Corollary to all of this, Council be supported in its effort to impose impact fees. If necessary, the Province of Manitoba must extend legislative cover to allow these fees. However, the City must not be permitted to use the fees as a source of general revenue. Impact fees must serve to internalize the full costs of new development. Done right, impact fees can incentivize and support neighbourhood densification while discouraging more suburban sprawl.
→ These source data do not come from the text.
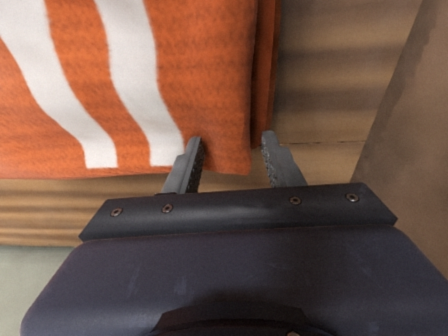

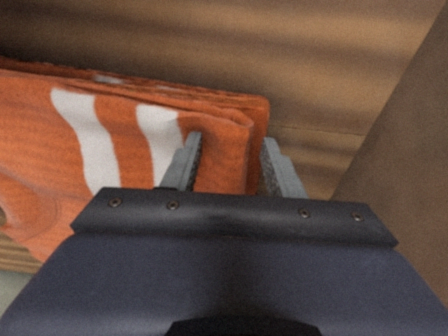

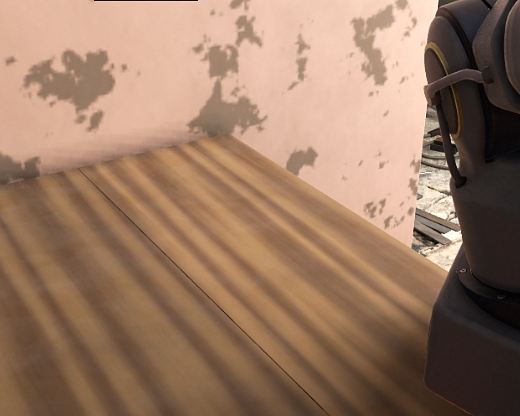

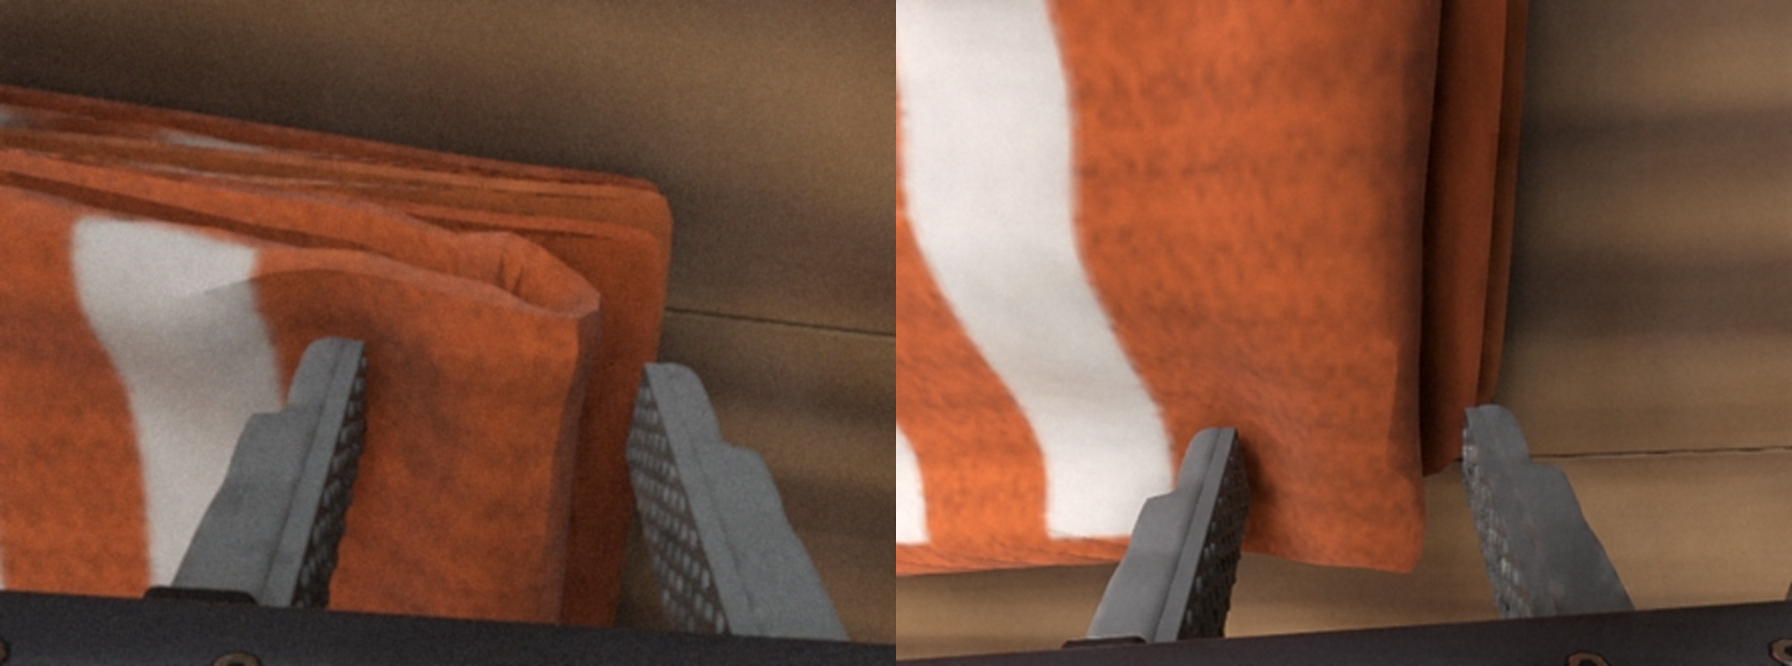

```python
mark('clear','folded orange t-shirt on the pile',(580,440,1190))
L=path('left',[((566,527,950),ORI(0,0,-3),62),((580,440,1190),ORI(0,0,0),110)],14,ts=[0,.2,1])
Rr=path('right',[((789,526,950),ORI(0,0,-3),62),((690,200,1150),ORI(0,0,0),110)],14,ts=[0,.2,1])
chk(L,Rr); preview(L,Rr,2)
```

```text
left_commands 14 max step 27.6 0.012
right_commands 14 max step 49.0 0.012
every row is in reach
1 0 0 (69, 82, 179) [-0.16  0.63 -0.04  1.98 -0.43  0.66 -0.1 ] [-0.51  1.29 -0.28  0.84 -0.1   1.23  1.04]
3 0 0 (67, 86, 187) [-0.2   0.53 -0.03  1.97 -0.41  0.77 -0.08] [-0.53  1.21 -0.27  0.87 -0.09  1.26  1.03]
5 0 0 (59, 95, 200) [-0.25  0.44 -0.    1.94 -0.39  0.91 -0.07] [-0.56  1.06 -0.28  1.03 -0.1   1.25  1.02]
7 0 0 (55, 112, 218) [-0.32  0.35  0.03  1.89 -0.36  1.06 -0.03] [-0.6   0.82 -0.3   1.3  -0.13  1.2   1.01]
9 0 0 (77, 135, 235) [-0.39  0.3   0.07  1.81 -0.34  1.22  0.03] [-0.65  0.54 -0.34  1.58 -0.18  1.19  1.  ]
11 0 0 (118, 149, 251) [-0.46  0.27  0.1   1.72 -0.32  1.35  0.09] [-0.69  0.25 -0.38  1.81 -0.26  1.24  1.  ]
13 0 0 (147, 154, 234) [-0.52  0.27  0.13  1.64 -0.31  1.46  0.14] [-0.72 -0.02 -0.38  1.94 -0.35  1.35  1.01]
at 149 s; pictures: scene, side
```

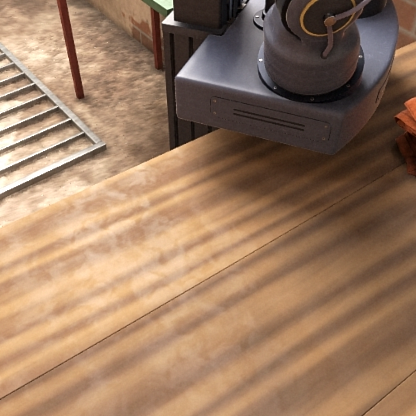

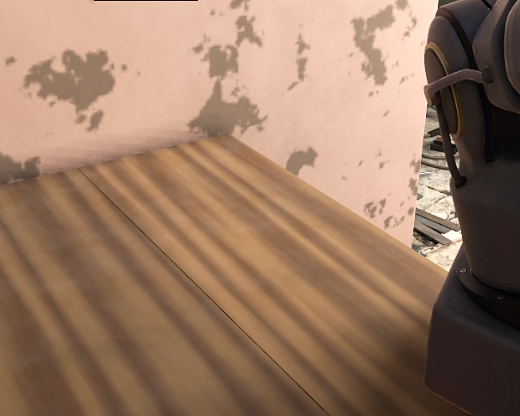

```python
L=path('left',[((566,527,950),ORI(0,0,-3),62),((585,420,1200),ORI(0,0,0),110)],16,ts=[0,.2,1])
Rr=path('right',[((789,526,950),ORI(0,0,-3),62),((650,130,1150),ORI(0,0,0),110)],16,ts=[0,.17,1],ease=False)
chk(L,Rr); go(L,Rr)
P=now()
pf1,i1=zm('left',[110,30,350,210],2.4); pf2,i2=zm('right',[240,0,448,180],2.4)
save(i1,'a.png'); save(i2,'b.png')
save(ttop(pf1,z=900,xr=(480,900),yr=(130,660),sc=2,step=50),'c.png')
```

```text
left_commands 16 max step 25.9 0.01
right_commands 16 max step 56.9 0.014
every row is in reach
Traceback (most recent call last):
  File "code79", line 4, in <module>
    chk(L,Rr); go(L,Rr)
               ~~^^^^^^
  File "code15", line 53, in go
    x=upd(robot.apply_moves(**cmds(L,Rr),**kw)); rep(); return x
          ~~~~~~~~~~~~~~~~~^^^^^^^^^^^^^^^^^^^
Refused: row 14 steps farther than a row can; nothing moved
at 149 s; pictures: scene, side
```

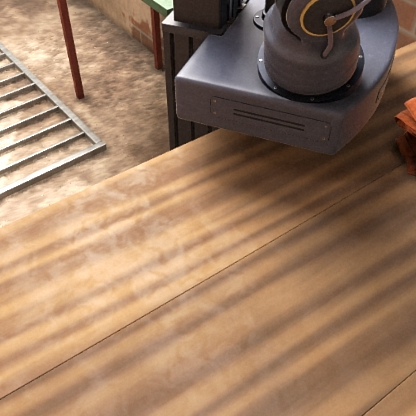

Doing all of these things leaves today’s budget challenges intact and won’t offer this Council any relief. Understandably, it will suffer budget myopia as have many Councils before it. But let’s be clear, for far too long, City budgets have been an exercise in denial and deceit. We can no longer afford the delusion that we can keep doing the things that got us here and survive. The two are mutually exclusive.
Growing up in India, I used to hear an old saying; one should check the length of the blanket before stretching out one’s legs. For decades, Winnipeg has been stretching its self out, knowing that it would run out of blanket. And in Winnipeg, leaving one’s feet out in the cold comes with catastrophic consequences.
If we want to avoid painful amputations, it is time to pull our legs back in and take care of our core. Otherwise, we will slowly hobble to a slow, painful death that will make Detroit’s failure seem walk in the park.